1- 您需要很好地了解您的架构。项目链接到订单,而不是人。
2- You need to count distinct orders for one person, else you will count as many items as orders.
2-您需要为一个人计算不同的订单,否则您将计算与订单一样多的项目。
回答by Tom H
As Frank pointed out, you need to use DISTINCT. Also, since you are using composite primary keys (which is perfectly fine, BTW) you need to make sure that you use the whole key in your joins:
正如弗兰克指出的那样,您需要使用 DISTINCT。此外,由于您使用的是复合主键(这很好,顺便说一句),您需要确保在连接中使用整个键:
SELECT
P.pe_name,
COUNT(DISTINCT O.ord_id) AS num_orders,
COUNT(I.item_id) AS num_items
FROM
People P
INNER JOIN Orders O ON
O.pe_id = P.pe_id
INNER JOIN Items I ON
I.ord_id = O.ord_id AND
I.pe_id = O.pe_id
GROUP BY
P.pe_name
Without I.ord_id = O.ord_id it was joining each item row to every order row for a person.

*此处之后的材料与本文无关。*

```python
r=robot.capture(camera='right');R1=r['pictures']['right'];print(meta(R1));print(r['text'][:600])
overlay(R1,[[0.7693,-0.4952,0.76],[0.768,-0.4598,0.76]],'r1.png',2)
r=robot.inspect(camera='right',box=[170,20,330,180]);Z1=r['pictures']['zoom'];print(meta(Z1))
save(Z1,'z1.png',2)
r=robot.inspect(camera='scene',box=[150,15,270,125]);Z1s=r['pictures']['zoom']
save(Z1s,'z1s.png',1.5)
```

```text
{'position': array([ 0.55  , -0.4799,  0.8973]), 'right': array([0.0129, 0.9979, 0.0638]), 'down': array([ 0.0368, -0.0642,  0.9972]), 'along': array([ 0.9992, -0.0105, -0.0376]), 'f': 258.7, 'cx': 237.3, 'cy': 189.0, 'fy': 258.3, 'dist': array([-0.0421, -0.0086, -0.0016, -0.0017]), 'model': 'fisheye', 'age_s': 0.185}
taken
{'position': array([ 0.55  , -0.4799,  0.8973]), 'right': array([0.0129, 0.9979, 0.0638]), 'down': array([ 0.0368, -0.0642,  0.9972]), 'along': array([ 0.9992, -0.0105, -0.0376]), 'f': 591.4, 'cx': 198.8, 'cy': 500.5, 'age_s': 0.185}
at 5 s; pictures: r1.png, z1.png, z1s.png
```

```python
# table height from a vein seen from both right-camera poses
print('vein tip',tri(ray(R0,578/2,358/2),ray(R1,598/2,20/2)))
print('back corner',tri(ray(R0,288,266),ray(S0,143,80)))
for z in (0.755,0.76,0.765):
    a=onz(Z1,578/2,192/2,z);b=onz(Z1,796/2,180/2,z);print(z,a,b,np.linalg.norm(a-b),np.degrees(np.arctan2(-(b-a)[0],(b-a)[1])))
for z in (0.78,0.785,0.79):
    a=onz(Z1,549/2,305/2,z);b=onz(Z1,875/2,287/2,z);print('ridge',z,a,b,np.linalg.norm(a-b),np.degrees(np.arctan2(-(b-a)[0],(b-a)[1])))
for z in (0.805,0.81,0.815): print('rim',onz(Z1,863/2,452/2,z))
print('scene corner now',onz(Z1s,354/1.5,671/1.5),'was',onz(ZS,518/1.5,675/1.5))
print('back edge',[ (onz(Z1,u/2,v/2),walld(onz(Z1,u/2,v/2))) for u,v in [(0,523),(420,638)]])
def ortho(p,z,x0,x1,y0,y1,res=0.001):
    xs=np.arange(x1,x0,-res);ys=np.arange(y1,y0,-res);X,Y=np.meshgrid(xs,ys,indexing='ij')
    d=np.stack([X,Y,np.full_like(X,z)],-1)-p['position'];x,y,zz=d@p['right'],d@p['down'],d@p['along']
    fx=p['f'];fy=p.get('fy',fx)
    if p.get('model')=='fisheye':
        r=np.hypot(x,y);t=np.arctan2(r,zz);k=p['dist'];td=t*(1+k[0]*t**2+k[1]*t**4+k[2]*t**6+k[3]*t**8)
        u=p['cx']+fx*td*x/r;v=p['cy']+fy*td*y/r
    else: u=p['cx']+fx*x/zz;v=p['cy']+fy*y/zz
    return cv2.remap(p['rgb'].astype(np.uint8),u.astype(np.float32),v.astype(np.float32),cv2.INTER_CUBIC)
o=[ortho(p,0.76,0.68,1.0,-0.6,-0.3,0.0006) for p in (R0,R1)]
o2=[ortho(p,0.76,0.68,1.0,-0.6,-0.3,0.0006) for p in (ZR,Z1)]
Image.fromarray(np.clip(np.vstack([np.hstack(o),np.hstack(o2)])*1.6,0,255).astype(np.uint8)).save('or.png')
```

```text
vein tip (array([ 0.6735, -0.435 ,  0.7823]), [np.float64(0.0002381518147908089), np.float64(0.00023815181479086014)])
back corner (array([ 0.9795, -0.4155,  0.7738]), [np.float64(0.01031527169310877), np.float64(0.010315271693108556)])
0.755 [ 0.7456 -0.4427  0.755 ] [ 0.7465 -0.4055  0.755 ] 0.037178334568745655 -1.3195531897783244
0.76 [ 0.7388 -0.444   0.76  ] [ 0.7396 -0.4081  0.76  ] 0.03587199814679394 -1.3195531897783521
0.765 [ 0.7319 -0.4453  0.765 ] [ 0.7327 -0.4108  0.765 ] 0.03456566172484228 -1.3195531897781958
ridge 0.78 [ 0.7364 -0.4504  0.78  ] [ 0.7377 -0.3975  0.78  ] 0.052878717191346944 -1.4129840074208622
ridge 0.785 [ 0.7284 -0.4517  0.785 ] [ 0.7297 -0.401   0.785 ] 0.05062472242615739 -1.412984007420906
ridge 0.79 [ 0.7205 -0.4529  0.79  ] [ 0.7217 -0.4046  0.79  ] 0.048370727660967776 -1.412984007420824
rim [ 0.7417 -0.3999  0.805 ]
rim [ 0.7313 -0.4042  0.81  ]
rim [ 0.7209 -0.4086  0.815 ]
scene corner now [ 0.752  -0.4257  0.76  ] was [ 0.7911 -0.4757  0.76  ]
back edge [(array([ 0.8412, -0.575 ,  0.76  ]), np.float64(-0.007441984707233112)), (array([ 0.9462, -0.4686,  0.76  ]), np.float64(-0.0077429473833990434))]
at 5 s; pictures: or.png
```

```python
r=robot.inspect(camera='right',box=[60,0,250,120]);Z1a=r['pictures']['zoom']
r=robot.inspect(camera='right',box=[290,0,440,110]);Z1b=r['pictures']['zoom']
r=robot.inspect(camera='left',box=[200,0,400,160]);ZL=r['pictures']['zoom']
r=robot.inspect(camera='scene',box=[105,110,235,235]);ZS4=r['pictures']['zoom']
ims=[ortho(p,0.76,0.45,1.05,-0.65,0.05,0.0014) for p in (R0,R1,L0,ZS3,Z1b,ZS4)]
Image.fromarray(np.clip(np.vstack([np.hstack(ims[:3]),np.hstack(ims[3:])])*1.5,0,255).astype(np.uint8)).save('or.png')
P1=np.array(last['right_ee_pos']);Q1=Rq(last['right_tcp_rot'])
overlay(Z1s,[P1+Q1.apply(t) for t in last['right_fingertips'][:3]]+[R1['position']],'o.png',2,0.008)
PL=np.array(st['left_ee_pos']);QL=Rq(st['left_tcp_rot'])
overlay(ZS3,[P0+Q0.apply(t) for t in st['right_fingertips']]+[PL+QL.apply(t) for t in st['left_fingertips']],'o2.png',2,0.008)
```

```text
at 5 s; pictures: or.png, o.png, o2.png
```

如果没有 I.ord_id = O.ord_id,它会将每个项目行连接到一个人的每个订单行。
回答by Marjunne Romero
i tried putting distinct on both, count(distinct ord.ord_id) as num_order, count(distinct items.item_id) as num items
我尝试将不同的放在两者上,count(distinct ord.ord_id) 作为 num_order,count(distinct items.item_id) 作为 num items
its working :)
它的工作:)
SELECT
people.pe_name,
COUNT(distinct orders.ord_id) AS num_orders,
COUNT(distinct items.item_id) AS num_items
FROM
people
INNER JOIN orders ON (orders.pe_id = people.pe_id)
INNER JOIN items ON items.pe_id = people.pe_id
GROUP BY
people.pe_id;
Thanks for the Thread it helps :)
感谢您的主题,它有帮助:)
回答by Kamal Deepak
select pe_name,count( distinct b.ord_id),count(c.item_id)
from people a, order1 as b ,item as c
where a.pe_id=b.pe_id and
b.ord_id=c.order_id group by a.pe_id,pe_name
回答by Frank
Your solution is nearly correct. You could add DISTINCT:
您的解决方案几乎是正确的。您可以添加 DISTINCT:
SELECT
people.pe_name,
COUNT(distinct orders.ord_id) AS num_orders,
COUNT(items.item_id) AS num_items
FROM
people
INNER JOIN orders ON (orders.pe_id = people.pe_id)
INNER JOIN items ON items.pe_id = people.pe_id
GROUP BY
people.pe_id;
回答by Alamgir Mand
One needs to understand what a JOIN or a series of JOINs does to a set of data. With strae's post, a pe_id of 1 joined with corresponding order and items on pe_id = 1 will give you the following data to "select" from:
需要了解 JOIN 或一系列 JOIN 对一组数据的作用。在 strae 的帖子中,pe_id 为 1 并与 pe_id = 1 上的相应订单和项目相结合,将为您提供以下数据以供“选择”:
[ table people portion ] [ table orders portion ] [ table items portion ]
| people.pe_id | people.pe_name | orders.ord_id | orders.pe_id | orders.ord_title | item.item_id | item.ord_id | item.pe_id | item.title |
| 1 | Foo | 1 | 1 | First order | 1 | 1 | 1 | Apple |
| 1 | Foo | 1 | 1 | First order | 2 | 1 | 1 | Pear |
[餐桌人员部分] [餐桌订单部分] [餐桌物品部分]
| people.pe_id | people.pe_name | 订单.ord_id | 订单.pe_id | 订单.ord_title | item.item_id | item.ord_id | item.pe_id | item.title |
| 1 | 福 | 1 | 1 | 第一单 | 1 | 1 | 1 | 苹果 |
| 1 | 福 | 1 | 1 | 第一单 | 2 | 1 | 1 | 梨 |
The joins essentially come up with a cartesian product of all the tables. You basically have that data set to select from and that's why you need a distinct count on orders.ord_id and items.item_id. Otherwise both counts will result in 2 - because you effectively have 2 rows to select from.
联接基本上提出了所有表的笛卡尔积。您基本上拥有可供选择的数据集,这就是为什么您需要对 orders.ord_id 和 items.item_id 进行不同计数的原因。否则,两个计数都将导致 2 - 因为您实际上有 2 行可供选择。